DVD+RW Alliance
- Formation: 1997
- Website: dvdrw.com at the Wayback Machine (archived 2010-03-05)

= DVD+RW Alliance =

Association that developed the DVD+ formats

The DVD+RW Alliance is a group of electronic hardware, optical storage and software manufacturers who in 1997 created and promoted a format standard of recordable and rewritable DVDs, known as the "plus" format. As of 2004, plus format DVDs were available in three forms: DVD+R, DVD+RW, and DVD+R DL. In late 2005 DVD+RW DL was developed but never produced commercially.

==Working groups==

The Alliance has two major working groups.

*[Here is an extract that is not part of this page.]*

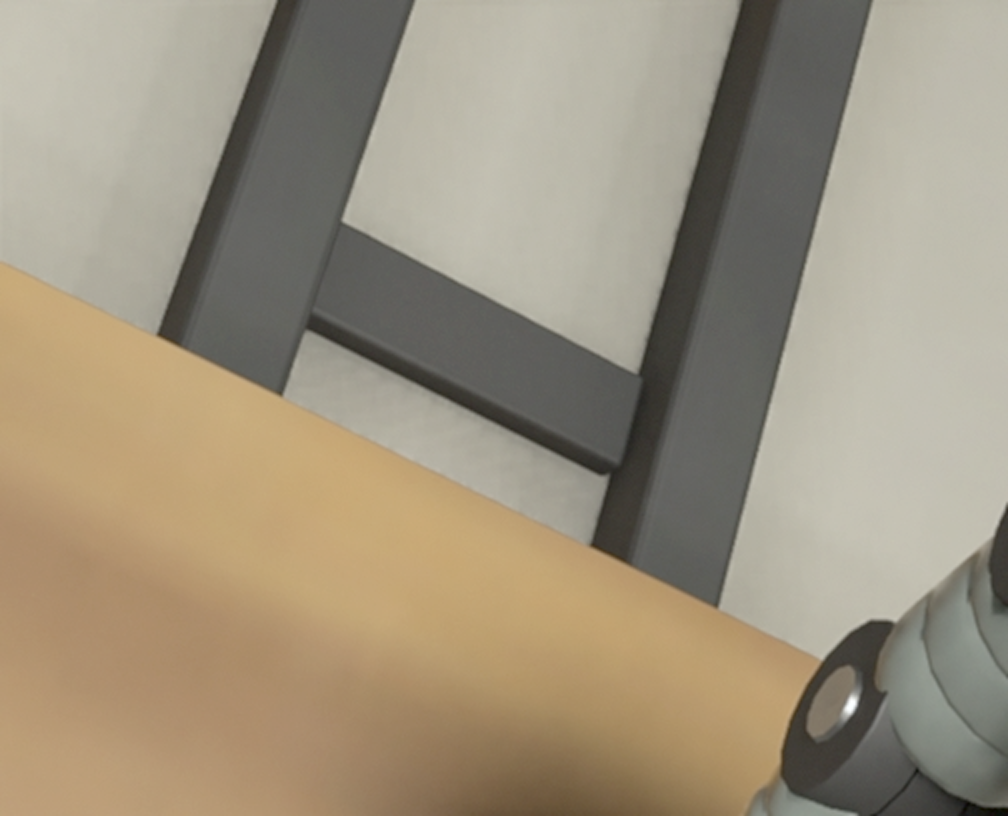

The DVD+RW Product Promotions Group is responsible for the promotion work of the Alliance for the plus format and plus format products. The DVD+RW Compatibility and Convergence Group is responsible for working on the technical issues involved in the compatibility between the various hardware products using the plus format.

==Leading members==
Eight companies form the leadership of the alliance:

- Dell
- Hewlett-Packard
- Mitsubishi Chemical
- Philips
- Ricoh
- Sony
- Vantiva
- Yamaha Corporation

The above-mentioned companies are only the leadership of the alliance and don't form the whole alliance itself.

==Rival formats==

Competing standards developed by the rival DVD Forum are for the "dash" formats (DVD-R, DVD-RW, and DVD-RAM). Alliance leaders Philips, Sony and Thomson were also founding members of the DVD Forum, established in 1995. As of 2009, both plus and dash formats seem equally popular with customers, and both are compatible with the vast majority of DVD players.